Fagan was an agent of Fouche's and a known go-between. Dieudonne of the
Chasseurs-à-Cheval
, provided the artist Gericault with a model for his spirited painting of
An Officer of the Imperial Guard
. He was destined to die in the Russian Campaign.

The rumours that passed through Helgoland in the winter of 1809, especially the news of Benjamin Bathurst, are all a matter of fact, as are the gale at the end of September, the west winds in the following March and the attack on Neuwerk in April 1810, when 'several American vessels were taken'.

Marshal Davout arrived at Hamburg in command of the Army of Germany in January 1810 and shortly afterwards shot a young man for the illegal possession of sugar loaves. The occupying forces were increased in March by stationing Molitor's Division in the outlying villages. This failed to stem the influx of imports and a furious Napoleon ordered the burning of all British goods discovered in the Hanse towns. The wily Hamburgers took to carrying luxuries past their guards in coffins. Herr Liepmann is my own invention but Nicholas refers to an influential person 'well-disposed to us', resident in, or near Hamburg, with whom a regular communication was maintained.

The fragility of Napoleon's Empire, exposed by Fouche's bold action in deploying an army to oppose the British invasion of Walcheren, was even more dramatically exploited by the republican General Malet who briefly took over the government in Paris during the Emperor's absence in Russia.

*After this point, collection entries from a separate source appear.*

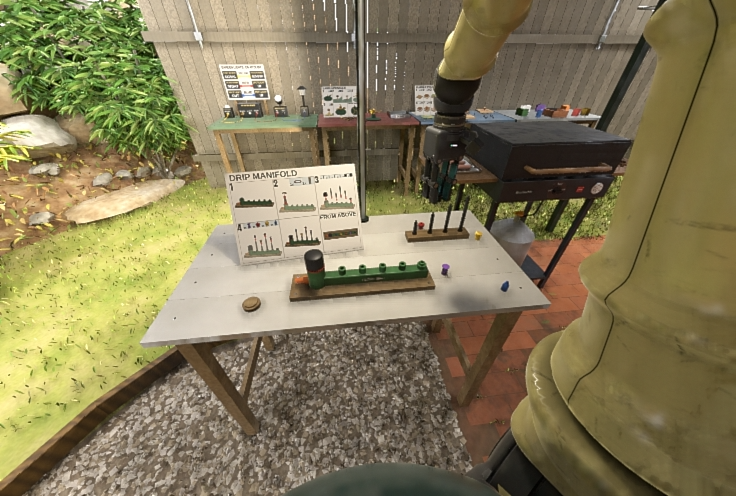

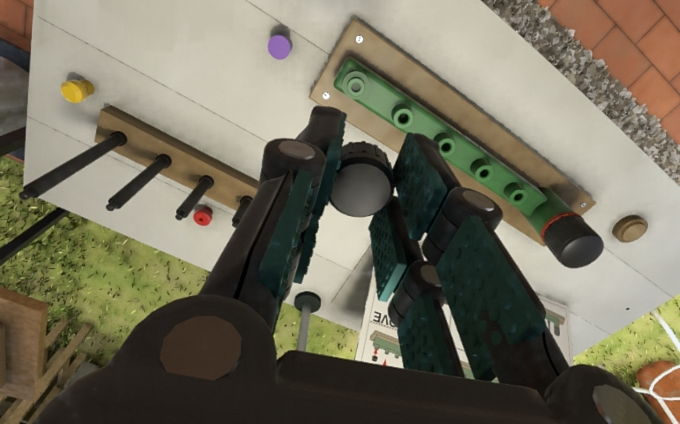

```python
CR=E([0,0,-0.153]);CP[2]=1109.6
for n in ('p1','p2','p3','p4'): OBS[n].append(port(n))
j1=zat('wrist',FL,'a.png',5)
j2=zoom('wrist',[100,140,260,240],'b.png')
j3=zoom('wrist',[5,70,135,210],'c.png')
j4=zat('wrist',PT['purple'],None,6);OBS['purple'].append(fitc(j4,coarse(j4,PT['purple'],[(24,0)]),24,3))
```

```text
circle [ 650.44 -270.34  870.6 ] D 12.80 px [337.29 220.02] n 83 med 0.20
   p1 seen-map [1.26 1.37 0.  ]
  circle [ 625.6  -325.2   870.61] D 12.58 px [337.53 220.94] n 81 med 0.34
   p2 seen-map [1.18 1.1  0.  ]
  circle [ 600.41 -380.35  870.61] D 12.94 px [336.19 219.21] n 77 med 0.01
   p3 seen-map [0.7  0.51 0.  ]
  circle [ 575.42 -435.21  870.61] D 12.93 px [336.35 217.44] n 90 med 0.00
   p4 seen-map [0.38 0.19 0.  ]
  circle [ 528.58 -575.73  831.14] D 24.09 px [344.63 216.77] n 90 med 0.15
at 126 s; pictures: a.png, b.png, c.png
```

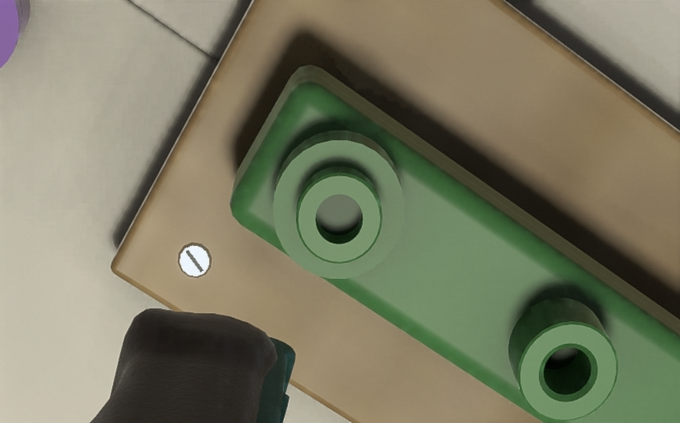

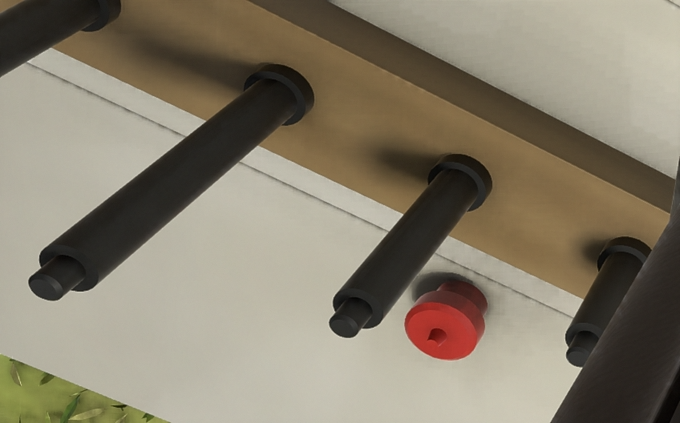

Lord Dungarth was not alone in perceiving it was the opposing might of the Russian army that was required to break the land power of Napoleon. Talleyrand had whispered as much to the Tsar at Erfurt.

It was Napoleon's claim that Tsar Alexander failed to exclude British trade which provided him with his excuse to invade Russia in 1812. He had long harboured the idea. The 'inexplicable rumour' of intended war between France and Russia reached Helgoland on 19 February 1810 and was reported to London by Edward Nicholas. Since the new ministry might consider Nicholas had exceeded his instructions, is it to be wondered at if he expressed an official doubt as to its truth and concealed his own part in its origin?